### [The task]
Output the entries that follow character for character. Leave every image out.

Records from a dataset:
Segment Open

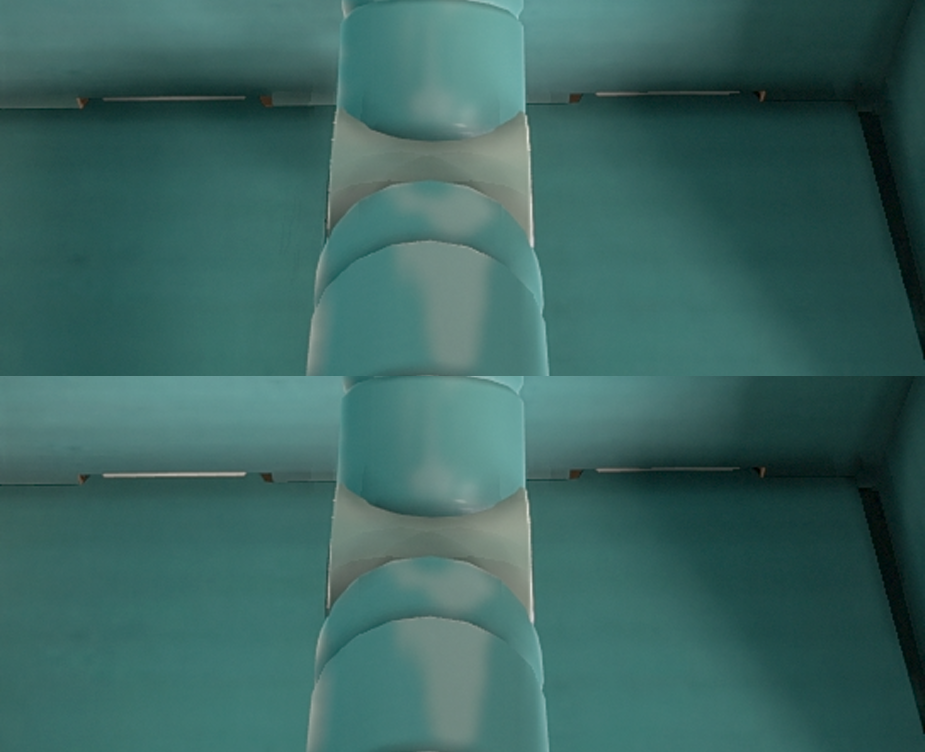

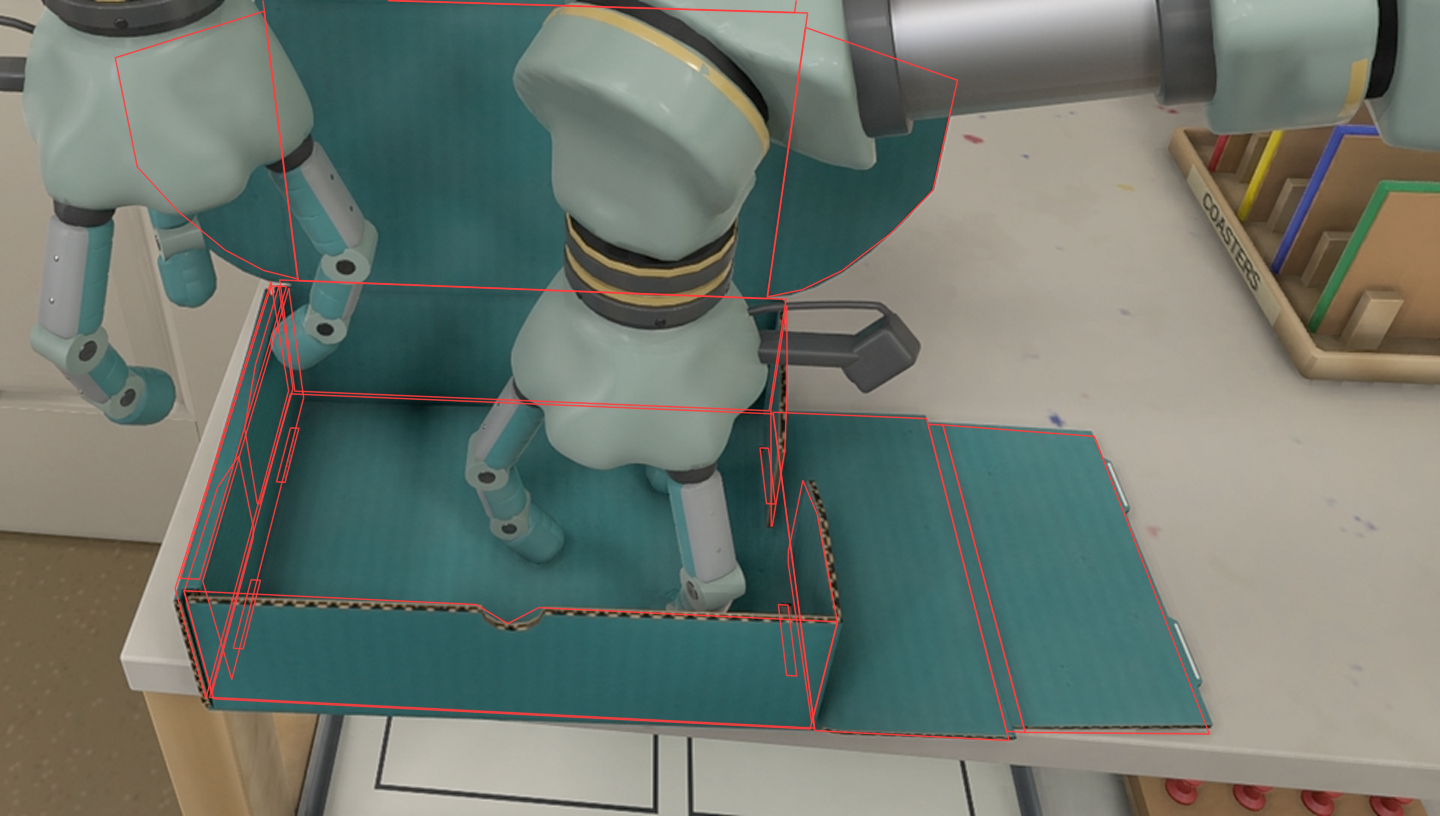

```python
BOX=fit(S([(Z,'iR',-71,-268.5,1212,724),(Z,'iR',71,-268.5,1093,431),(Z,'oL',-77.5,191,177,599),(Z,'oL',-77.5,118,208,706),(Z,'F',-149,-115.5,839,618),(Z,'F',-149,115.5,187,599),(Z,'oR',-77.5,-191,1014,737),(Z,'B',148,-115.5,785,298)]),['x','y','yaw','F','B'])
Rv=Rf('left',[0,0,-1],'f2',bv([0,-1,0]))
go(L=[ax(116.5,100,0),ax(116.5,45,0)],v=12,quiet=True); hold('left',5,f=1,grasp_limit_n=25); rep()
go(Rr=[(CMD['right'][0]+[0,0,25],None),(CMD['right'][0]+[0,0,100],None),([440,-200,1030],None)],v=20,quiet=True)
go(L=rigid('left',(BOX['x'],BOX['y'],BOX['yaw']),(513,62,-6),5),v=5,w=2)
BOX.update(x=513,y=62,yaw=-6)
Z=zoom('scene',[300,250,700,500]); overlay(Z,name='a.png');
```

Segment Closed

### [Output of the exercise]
```python
BOX=fit(S([(Z,'iR',-71,-268.5,1212,724),(Z,'iR',71,-268.5,1093,431),(Z,'oL',-77.5,191,177,599),(Z,'oL',-77.5,118,208,706),(Z,'F',-149,-115.5,839,618),(Z,'F',-149,115.5,187,599),(Z,'oR',-77.5,-191,1014,737),(Z,'B',148,-115.5,785,298)]),['x','y','yaw','F','B'])
Rv=Rf('left',[0,0,-1],'f2',bv([0,-1,0]))
go(L=[ax(116.5,100,0),ax(116.5,45,0)],v=12,quiet=True); hold('left',5,f=1,grasp_limit_n=25); rep()
go(Rr=[(CMD['right'][0]+[0,0,25],None),(CMD['right'][0]+[0,0,100],None),([440,-200,1030],None)],v=20,quiet=True)
go(L=rigid('left',(BOX['x'],BOX['y'],BOX['yaw']),(513,62,-6),5),v=5,w=2)
BOX.update(x=513,y=62,yaw=-6)
Z=zoom('scene',[300,250,700,500]); overlay(Z,name='a.png');
```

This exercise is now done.